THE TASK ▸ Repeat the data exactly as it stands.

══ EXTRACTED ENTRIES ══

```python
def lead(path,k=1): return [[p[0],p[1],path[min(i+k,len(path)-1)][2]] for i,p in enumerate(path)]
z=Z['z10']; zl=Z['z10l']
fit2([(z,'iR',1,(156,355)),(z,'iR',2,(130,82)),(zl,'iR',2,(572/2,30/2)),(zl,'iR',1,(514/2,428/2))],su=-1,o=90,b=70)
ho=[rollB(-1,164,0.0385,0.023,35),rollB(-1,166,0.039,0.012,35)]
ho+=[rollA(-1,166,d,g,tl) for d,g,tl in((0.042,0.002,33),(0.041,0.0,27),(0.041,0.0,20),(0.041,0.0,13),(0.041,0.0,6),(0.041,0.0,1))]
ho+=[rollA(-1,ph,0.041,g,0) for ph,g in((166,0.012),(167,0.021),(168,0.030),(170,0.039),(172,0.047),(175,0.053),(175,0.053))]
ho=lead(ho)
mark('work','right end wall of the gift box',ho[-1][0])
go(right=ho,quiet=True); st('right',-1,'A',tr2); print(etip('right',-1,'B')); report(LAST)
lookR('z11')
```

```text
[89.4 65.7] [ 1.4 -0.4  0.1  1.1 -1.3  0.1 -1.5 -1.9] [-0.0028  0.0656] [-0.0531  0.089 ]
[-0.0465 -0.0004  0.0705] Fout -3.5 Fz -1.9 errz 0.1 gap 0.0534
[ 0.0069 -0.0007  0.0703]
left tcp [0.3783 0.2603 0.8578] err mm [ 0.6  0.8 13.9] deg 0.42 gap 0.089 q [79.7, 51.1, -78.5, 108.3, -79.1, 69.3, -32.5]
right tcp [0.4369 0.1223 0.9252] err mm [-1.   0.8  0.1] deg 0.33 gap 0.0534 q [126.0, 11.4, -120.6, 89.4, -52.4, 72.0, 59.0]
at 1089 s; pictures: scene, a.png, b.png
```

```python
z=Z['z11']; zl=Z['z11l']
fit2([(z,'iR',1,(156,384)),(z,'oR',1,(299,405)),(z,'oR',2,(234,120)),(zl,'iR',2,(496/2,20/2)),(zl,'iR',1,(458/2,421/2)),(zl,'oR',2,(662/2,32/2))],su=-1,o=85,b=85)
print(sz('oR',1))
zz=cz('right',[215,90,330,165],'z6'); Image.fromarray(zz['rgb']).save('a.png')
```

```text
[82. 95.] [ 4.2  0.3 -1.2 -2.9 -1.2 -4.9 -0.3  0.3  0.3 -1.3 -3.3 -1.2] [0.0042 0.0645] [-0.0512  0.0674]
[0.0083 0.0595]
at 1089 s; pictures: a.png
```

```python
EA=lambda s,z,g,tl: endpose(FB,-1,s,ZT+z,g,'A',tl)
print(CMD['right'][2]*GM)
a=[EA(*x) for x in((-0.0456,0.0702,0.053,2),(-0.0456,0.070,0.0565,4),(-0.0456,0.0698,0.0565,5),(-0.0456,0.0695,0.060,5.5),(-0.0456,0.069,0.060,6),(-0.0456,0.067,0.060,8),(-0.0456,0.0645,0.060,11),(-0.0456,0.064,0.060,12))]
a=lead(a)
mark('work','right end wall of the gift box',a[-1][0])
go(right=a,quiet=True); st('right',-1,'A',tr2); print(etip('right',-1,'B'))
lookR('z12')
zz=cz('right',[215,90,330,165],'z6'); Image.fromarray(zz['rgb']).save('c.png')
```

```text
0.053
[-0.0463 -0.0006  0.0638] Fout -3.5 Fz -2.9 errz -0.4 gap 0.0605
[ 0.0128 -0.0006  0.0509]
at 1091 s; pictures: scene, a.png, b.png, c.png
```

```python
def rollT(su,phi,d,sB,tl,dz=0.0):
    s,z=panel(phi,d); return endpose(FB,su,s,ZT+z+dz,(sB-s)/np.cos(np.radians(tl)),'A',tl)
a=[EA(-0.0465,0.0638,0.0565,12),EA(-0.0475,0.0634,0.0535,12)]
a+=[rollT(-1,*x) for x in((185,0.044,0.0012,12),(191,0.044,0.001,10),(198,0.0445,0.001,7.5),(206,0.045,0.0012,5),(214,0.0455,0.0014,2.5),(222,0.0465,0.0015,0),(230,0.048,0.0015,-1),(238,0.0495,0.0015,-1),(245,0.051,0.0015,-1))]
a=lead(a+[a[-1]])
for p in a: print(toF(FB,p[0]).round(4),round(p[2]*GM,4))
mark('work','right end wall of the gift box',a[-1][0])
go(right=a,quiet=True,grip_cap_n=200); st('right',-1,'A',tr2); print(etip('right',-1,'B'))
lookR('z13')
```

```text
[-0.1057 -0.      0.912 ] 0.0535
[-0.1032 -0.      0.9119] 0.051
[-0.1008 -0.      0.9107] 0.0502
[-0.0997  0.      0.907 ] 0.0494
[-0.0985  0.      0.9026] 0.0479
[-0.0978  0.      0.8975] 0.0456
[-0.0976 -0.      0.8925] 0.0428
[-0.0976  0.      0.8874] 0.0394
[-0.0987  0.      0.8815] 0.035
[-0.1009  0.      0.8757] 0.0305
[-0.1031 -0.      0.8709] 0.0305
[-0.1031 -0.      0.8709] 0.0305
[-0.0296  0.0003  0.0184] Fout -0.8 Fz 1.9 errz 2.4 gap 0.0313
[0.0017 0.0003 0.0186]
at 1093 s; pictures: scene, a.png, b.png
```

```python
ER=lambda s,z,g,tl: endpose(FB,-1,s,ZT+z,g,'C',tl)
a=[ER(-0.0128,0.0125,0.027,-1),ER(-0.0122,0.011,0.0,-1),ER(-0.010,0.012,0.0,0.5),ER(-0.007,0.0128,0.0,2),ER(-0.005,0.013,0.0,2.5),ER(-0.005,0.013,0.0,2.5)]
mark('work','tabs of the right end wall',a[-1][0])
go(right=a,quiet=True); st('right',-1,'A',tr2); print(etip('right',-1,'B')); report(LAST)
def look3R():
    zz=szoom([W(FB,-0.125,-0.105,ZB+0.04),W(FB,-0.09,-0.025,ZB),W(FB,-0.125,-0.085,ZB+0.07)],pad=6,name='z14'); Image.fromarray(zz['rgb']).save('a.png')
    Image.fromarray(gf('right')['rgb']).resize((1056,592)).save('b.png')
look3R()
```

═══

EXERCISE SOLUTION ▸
```python
def lead(path,k=1): return [[p[0],p[1],path[min(i+k,len(path)-1)][2]] for i,p in enumerate(path)]
z=Z['z10']; zl=Z['z10l']
fit2([(z,'iR',1,(156,355)),(z,'iR',2,(130,82)),(zl,'iR',2,(572/2,30/2)),(zl,'iR',1,(514/2,428/2))],su=-1,o=90,b=70)
ho=[rollB(-1,164,0.0385,0.023,35),rollB(-1,166,0.039,0.012,35)]
ho+=[rollA(-1,166,d,g,tl) for d,g,tl in((0.042,0.002,33),(0.041,0.0,27),(0.041,0.0,20),(0.041,0.0,13),(0.041,0.0,6),(0.041,0.0,1))]
ho+=[rollA(-1,ph,0.041,g,0) for ph,g in((166,0.012),(167,0.021),(168,0.030),(170,0.039),(172,0.047),(175,0.053),(175,0.053))]
ho=lead(ho)
mark('work','right end wall of the gift box',ho[-1][0])
go(right=ho,quiet=True); st('right',-1,'A',tr2); print(etip('right',-1,'B')); report(LAST)
lookR('z11')
```

```text
[89.4 65.7] [ 1.4 -0.4  0.1  1.1 -1.3  0.1 -1.5 -1.9] [-0.0028  0.0656] [-0.0531  0.089 ]
[-0.0465 -0.0004  0.0705] Fout -3.5 Fz -1.9 errz 0.1 gap 0.0534
[ 0.0069 -0.0007  0.0703]
left tcp [0.3783 0.2603 0.8578] err mm [ 0.6  0.8 13.9] deg 0.42 gap 0.089 q [79.7, 51.1, -78.5, 108.3, -79.1, 69.3, -32.5]
right tcp [0.4369 0.1223 0.9252] err mm [-1.   0.8  0.1] deg 0.33 gap 0.0534 q [126.0, 11.4, -120.6, 89.4, -52.4, 72.0, 59.0]
at 1089 s; pictures: scene, a.png, b.png
```

```python
z=Z['z11']; zl=Z['z11l']
fit2([(z,'iR',1,(156,384)),(z,'oR',1,(299,405)),(z,'oR',2,(234,120)),(zl,'iR',2,(496/2,20/2)),(zl,'iR',1,(458/2,421/2)),(zl,'oR',2,(662/2,32/2))],su=-1,o=85,b=85)
print(sz('oR',1))
zz=cz('right',[215,90,330,165],'z6'); Image.fromarray(zz['rgb']).save('a.png')
```

```text
[82. 95.] [ 4.2  0.3 -1.2 -2.9 -1.2 -4.9 -0.3  0.3  0.3 -1.3 -3.3 -1.2] [0.0042 0.0645] [-0.0512  0.0674]
[0.0083 0.0595]
at 1089 s; pictures: a.png
```

```python
EA=lambda s,z,g,tl: endpose(FB,-1,s,ZT+z,g,'A',tl)
print(CMD['right'][2]*GM)
a=[EA(*x) for x in((-0.0456,0.0702,0.053,2),(-0.0456,0.070,0.0565,4),(-0.0456,0.0698,0.0565,5),(-0.0456,0.0695,0.060,5.5),(-0.0456,0.069,0.060,6),(-0.0456,0.067,0.060,8),(-0.0456,0.0645,0.060,11),(-0.0456,0.064,0.060,12))]
a=lead(a)
mark('work','right end wall of the gift box',a[-1][0])
go(right=a,quiet=True); st('right',-1,'A',tr2); print(etip('right',-1,'B'))
lookR('z12')
zz=cz('right',[215,90,330,165],'z6'); Image.fromarray(zz['rgb']).save('c.png')
```

```text
0.053
[-0.0463 -0.0006  0.0638] Fout -3.5 Fz -2.9 errz -0.4 gap 0.0605
[ 0.0128 -0.0006  0.0509]
at 1091 s; pictures: scene, a.png, b.png, c.png
```

```python
def rollT(su,phi,d,sB,tl,dz=0.0):
    s,z=panel(phi,d); return endpose(FB,su,s,ZT+z+dz,(sB-s)/np.cos(np.radians(tl)),'A',tl)
a=[EA(-0.0465,0.0638,0.0565,12),EA(-0.0475,0.0634,0.0535,12)]
a+=[rollT(-1,*x) for x in((185,0.044,0.0012,12),(191,0.044,0.001,10),(198,0.0445,0.001,7.5),(206,0.045,0.0012,5),(214,0.0455,0.0014,2.5),(222,0.0465,0.0015,0),(230,0.048,0.0015,-1),(238,0.0495,0.0015,-1),(245,0.051,0.0015,-1))]
a=lead(a+[a[-1]])
for p in a: print(toF(FB,p[0]).round(4),round(p[2]*GM,4))
mark('work','right end wall of the gift box',a[-1][0])
go(right=a,quiet=True,grip_cap_n=200); st('right',-1,'A',tr2); print(etip('right',-1,'B'))
lookR('z13')
```

```text
[-0.1057 -0.      0.912 ] 0.0535
[-0.1032 -0.      0.9119] 0.051
[-0.1008 -0.      0.9107] 0.0502
[-0.0997  0.      0.907 ] 0.0494
[-0.0985  0.      0.9026] 0.0479
[-0.0978  0.      0.8975] 0.0456
[-0.0976 -0.      0.8925] 0.0428
[-0.0976  0.      0.8874] 0.0394
[-0.0987  0.      0.8815] 0.035
[-0.1009  0.      0.8757] 0.0305
[-0.1031 -0.      0.8709] 0.0305
[-0.1031 -0.      0.8709] 0.0305
[-0.0296  0.0003  0.0184] Fout -0.8 Fz 1.9 errz 2.4 gap 0.0313
[0.0017 0.0003 0.0186]
at 1093 s; pictures: scene, a.png, b.png
```

```python
ER=lambda s,z,g,tl: endpose(FB,-1,s,ZT+z,g,'C',tl)
a=[ER(-0.0128,0.0125,0.027,-1),ER(-0.0122,0.011,0.0,-1),ER(-0.010,0.012,0.0,0.5),ER(-0.007,0.0128,0.0,2),ER(-0.005,0.013,0.0,2.5),ER(-0.005,0.013,0.0,2.5)]
mark('work','tabs of the right end wall',a[-1][0])
go(right=a,quiet=True); st('right',-1,'A',tr2); print(etip('right',-1,'B')); report(LAST)
def look3R():
    zz=szoom([W(FB,-0.125,-0.105,ZB+0.04),W(FB,-0.09,-0.025,ZB),W(FB,-0.125,-0.085,ZB+0.07)],pad=6,name='z14'); Image.fromarray(zz['rgb']).save('a.png')
    Image.fromarray(gf('right')['rgb']).resize((1056,592)).save('b.png')
look3R()
```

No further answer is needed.